• Sunday, March 09, 2025

Business

Former RBI chief Raghuram Rajan says India’s job situation ‘really alarming’

Raghuram Rajan (Photo by PUNIT PARANJPE/AFP via Getty Images)

By: Shubham Ghosh

Raghuram Rajan, former governor of India’s central bank — the Reserve Bank of India (RBI) — has called the country’s employment situation “really alarming” and said the government must focus on promoting labour-intensive jobs such as those in the services sector, Moneycontrol reported.

Speaking in a conversation with students of the Indian Institute of Management, Ahmedabad, in the western state of Gujarat, the 59-year-old economist said, “I would say we need to do far more. And it’s not about bombastic ‘oh we have arrived, we are the fifth biggest economy in the world’. It is about doing the hard work that is necessary to support the kind of jobs we need.

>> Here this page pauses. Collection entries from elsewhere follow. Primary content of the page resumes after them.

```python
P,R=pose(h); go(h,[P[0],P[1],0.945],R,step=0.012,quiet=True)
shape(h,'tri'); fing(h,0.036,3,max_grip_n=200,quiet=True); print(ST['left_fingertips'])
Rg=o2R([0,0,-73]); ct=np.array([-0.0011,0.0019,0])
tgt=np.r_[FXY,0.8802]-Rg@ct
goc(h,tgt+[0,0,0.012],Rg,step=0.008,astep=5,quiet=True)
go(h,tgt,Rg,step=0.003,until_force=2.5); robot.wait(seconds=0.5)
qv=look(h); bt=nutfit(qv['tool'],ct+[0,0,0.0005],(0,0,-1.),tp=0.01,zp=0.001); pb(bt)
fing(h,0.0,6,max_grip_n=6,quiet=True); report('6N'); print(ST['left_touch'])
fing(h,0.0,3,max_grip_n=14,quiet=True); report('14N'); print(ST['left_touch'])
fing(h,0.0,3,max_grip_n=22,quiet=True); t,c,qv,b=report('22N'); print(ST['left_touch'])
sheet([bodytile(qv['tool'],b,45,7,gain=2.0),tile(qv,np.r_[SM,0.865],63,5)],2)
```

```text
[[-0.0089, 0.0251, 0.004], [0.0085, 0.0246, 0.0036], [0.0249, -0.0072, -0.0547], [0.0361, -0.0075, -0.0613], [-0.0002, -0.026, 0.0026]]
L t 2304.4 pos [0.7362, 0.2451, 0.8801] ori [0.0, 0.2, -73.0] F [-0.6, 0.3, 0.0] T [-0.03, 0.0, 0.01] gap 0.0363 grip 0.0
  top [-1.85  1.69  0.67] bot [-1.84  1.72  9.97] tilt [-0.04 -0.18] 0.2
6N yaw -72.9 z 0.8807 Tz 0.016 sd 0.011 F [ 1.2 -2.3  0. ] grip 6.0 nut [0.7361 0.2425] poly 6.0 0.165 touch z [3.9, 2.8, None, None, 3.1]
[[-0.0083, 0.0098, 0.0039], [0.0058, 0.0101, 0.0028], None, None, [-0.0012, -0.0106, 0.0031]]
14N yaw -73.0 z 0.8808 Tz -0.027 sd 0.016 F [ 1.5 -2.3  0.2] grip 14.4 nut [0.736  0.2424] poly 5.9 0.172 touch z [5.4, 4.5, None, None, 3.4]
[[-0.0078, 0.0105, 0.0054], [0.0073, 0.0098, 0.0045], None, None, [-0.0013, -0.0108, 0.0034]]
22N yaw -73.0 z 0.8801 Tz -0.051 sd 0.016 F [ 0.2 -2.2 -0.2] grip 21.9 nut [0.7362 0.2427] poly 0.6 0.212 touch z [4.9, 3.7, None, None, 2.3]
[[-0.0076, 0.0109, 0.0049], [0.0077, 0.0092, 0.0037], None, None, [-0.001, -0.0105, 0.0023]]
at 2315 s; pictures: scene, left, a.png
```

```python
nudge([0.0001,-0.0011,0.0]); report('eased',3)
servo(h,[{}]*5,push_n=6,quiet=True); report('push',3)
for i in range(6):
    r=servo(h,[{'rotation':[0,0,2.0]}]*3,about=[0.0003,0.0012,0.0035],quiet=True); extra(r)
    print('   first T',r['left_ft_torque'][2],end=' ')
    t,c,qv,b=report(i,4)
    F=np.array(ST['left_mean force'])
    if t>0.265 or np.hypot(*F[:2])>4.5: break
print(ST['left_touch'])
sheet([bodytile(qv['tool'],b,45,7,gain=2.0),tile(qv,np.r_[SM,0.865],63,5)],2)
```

And the jobs situation, I would say, is really alarming.”

Rajan, the Katherine Dusak Miller Distinguished Service Professor of Finance at University of Chicago’s Booth School of Business, served as the governor of the RBI both in the governments of Manmohan Singh and Narendra Modi between 2013 and 2016.

He said the rise in agriculture and related jobs was unprecedented when it comes to a growing economy.

“People leave agriculture for services and manufacturing. Here, over the last couple of years, we have seen people go back to agriculture. So the unemployment numbers are in a sense misleading because they don’t account for this effective underemployment of people who have gone back into agriculture,” Rajan said.

He said the Indian government’s approach to boosting growth and employment through a heavy focus on the manufacturing sector is not rightly guided.

“I am not in any way saying that we should not focus also on manufacturing jobs. What I am saying is that the enormous subsidies that are now going into manufacturing, we need to think of whether they would be better employed in creating the underpinnings of strong service jobs, not just in this country but as exports,” he said.

Rajan argued that it might be much easier to better services exports instead of manufacturing in the current global environment.

“Rather than manufacturing chips, which is a very capital-intensive and low-labour-intensive business, could we instead design chips, which is a very high-value-added business where we have the potential because of our smart engineers and management people,” the former RBI chief said.

In April-September, India’s services exports amounted to $150 billion, with a trade surplus of $61 billion.

Merchandise exports were higher at $232 billion, but the South Asian economy faced a big trade deficit of $148 billion in the first half of FY23.